Consider PPP agreements with private sector to procure COVID-19 vaccines


Government should consider entering into Public-Private Partnership agreements with the private sector to source COVID-19 vaccines for the general public, the Minority in Parliament have urged.

“The health needs of Ghanaians must remain paramount in all considerations of this government, and failure is not an option. If funding is becoming a challenge for government, it should consider partnering the private sector in a PPP arrangement to source for these vaccines and supply them for the general public,” Kwabena Mintah Akandoh – Ranking Member on the Select Committee on Health in Parliament, said in a meeting with the media.

This comes on the back of the group’s expression of worry at the delay in arrival of vaccines to cover the country’s population as a measure to curb the infection and spread of the virus, as well as prevent a third wave of the virus from hitting the country.

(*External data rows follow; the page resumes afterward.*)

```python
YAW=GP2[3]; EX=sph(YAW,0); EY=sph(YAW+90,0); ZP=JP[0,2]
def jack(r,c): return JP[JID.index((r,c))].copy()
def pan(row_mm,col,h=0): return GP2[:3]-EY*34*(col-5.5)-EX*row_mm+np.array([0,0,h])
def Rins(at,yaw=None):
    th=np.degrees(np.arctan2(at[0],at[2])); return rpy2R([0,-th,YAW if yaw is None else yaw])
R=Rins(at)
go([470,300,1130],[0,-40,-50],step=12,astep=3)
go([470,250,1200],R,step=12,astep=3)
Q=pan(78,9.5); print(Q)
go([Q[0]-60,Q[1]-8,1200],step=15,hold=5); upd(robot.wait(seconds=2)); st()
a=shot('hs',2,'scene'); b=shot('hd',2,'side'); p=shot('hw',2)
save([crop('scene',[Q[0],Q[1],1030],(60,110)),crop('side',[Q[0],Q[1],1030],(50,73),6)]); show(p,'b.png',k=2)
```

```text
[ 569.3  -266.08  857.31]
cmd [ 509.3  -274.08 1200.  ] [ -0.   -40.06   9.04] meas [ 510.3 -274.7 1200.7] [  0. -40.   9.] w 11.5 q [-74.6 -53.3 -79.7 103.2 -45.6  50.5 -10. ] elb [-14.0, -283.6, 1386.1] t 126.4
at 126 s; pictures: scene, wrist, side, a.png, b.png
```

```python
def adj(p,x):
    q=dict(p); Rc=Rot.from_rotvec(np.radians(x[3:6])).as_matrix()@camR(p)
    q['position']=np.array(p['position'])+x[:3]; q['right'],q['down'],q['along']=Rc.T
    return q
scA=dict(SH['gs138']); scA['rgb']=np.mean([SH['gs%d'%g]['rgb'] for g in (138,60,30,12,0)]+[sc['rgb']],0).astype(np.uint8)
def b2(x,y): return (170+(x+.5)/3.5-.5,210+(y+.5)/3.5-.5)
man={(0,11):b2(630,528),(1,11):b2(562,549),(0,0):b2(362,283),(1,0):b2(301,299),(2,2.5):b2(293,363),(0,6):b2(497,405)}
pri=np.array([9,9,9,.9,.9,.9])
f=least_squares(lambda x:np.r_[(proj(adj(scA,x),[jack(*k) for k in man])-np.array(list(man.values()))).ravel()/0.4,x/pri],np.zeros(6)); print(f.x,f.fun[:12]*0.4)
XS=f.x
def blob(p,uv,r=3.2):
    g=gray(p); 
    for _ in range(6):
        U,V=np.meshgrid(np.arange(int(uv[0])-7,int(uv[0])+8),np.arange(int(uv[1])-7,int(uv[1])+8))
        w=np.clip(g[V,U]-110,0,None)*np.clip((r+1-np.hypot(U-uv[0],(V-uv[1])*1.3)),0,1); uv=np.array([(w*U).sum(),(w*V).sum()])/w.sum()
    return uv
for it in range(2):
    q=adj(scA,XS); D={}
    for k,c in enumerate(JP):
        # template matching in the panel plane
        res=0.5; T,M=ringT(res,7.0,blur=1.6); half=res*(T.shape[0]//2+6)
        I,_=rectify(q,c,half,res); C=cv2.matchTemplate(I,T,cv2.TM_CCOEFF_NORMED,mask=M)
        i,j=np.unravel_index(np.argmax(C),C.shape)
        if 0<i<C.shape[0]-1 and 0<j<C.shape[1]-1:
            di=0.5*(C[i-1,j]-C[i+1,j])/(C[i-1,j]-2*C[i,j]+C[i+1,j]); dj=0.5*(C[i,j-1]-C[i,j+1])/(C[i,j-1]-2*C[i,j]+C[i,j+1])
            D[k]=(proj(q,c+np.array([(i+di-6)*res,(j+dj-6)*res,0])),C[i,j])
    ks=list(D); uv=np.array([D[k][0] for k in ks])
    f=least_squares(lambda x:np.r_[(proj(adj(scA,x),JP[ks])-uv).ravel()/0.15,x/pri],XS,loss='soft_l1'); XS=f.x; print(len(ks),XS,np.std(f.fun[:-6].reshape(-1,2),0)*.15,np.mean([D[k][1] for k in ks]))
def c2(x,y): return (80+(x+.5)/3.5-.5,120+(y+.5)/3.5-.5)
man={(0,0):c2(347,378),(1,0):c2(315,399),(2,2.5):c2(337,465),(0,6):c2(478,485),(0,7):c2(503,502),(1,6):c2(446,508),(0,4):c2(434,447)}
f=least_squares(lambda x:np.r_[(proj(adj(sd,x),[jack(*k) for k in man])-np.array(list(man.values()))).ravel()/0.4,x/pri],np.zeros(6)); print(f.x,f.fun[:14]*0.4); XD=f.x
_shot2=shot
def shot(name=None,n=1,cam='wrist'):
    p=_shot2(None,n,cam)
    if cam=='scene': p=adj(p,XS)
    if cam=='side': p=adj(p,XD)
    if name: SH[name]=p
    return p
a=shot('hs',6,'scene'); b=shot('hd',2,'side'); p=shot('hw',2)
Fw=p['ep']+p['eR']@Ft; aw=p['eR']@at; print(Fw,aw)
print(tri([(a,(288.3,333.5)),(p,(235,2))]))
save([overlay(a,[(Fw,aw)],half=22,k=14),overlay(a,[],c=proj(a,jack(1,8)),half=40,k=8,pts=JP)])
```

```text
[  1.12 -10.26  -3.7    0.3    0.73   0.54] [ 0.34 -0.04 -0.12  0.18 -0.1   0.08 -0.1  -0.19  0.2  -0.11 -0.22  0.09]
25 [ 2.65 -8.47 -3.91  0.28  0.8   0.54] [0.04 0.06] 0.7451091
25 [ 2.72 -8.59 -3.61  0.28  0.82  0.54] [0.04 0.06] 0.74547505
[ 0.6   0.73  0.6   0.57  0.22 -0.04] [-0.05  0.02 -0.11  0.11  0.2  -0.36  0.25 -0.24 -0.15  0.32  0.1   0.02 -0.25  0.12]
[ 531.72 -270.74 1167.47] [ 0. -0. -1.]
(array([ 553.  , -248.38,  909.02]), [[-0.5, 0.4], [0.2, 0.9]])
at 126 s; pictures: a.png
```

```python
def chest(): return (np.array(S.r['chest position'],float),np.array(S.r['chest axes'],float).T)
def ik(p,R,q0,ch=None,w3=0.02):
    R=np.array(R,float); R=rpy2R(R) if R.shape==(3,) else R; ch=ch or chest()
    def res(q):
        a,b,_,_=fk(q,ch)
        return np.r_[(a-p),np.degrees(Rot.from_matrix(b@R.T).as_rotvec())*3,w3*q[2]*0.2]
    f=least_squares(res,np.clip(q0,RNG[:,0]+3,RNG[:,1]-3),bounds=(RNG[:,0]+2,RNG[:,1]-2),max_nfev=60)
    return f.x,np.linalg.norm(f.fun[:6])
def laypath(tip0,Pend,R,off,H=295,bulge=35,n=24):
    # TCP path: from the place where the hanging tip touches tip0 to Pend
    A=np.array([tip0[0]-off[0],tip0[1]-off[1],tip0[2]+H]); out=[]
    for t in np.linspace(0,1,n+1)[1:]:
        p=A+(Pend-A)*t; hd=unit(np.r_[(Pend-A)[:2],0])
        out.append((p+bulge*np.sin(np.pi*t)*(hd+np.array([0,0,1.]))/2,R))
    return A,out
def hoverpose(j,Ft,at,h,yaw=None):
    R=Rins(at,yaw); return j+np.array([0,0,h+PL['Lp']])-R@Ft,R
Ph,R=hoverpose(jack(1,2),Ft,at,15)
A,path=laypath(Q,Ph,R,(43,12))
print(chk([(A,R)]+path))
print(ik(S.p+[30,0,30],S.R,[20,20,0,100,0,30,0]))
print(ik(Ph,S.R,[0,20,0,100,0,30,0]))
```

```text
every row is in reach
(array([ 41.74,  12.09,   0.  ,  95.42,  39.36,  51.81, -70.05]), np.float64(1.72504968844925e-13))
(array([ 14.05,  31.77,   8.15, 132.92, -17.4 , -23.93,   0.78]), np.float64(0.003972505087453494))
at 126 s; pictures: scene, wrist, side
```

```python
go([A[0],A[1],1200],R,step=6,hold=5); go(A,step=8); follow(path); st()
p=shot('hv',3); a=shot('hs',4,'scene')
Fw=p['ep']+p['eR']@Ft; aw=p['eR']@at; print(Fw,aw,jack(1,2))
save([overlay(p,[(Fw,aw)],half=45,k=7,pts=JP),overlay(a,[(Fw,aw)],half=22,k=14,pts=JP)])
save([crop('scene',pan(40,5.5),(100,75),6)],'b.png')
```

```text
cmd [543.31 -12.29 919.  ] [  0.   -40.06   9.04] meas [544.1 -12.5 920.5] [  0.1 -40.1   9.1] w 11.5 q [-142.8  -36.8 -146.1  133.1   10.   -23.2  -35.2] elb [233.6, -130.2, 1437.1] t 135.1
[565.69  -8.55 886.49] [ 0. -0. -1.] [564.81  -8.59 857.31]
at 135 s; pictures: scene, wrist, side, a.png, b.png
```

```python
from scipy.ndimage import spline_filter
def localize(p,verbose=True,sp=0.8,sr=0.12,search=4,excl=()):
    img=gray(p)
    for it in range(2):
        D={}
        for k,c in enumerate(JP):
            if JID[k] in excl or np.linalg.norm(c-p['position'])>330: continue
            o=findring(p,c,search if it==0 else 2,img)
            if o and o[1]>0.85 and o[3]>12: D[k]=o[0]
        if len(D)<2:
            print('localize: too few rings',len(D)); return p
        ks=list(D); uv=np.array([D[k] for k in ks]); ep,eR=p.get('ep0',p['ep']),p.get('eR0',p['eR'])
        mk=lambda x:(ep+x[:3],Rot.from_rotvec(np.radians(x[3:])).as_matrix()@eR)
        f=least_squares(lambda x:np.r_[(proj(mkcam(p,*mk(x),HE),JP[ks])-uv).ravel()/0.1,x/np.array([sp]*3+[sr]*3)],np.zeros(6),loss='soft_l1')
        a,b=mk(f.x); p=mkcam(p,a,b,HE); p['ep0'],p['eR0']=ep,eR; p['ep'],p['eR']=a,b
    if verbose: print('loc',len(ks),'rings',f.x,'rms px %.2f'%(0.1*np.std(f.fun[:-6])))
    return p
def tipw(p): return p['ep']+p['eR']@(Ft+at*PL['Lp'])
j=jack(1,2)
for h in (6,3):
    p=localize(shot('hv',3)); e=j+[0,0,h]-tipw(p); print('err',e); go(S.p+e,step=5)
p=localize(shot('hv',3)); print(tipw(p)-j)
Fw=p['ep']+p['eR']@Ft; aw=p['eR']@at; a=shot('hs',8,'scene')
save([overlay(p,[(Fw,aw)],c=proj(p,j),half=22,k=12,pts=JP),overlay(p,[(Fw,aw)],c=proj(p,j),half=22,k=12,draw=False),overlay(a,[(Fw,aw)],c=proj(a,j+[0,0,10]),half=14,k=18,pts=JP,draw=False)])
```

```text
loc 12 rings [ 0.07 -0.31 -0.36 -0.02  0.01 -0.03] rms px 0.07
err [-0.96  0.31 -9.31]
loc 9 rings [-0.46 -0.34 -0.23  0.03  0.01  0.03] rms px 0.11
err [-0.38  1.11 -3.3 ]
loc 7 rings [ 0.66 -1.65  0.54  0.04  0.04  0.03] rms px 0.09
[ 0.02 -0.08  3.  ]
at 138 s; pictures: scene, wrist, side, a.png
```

According to the Minority, it is not enough to rely heavily on donor partners to vaccinate Ghanaians, as it raises serious concerns over the capacity and competence of government to deliver on its promises in the fight against the virus; hence the need to deploy several other means to procure the vaccines.

“We therefore urge government to get back to the drawing board and put in place an effective plan that is not highly dependent on one manufacturer, and procure the 17.6 million doses of COVID-19 vaccines in order to meet the president’s June deadline.”

Meanwhile, the group has also expressed particular concern about the delay in arrival of the second doses of vaccines which are expected to be administered to those who took the first jabs.

Mr. Akandoh noted: “Ghanaians were informed that the first dose of COVID-19 vaccines would provide a high level of protection for about eight weeks, by which time another consignment would have arrived to ensure administration of a second jab for persons who had already received the first jab.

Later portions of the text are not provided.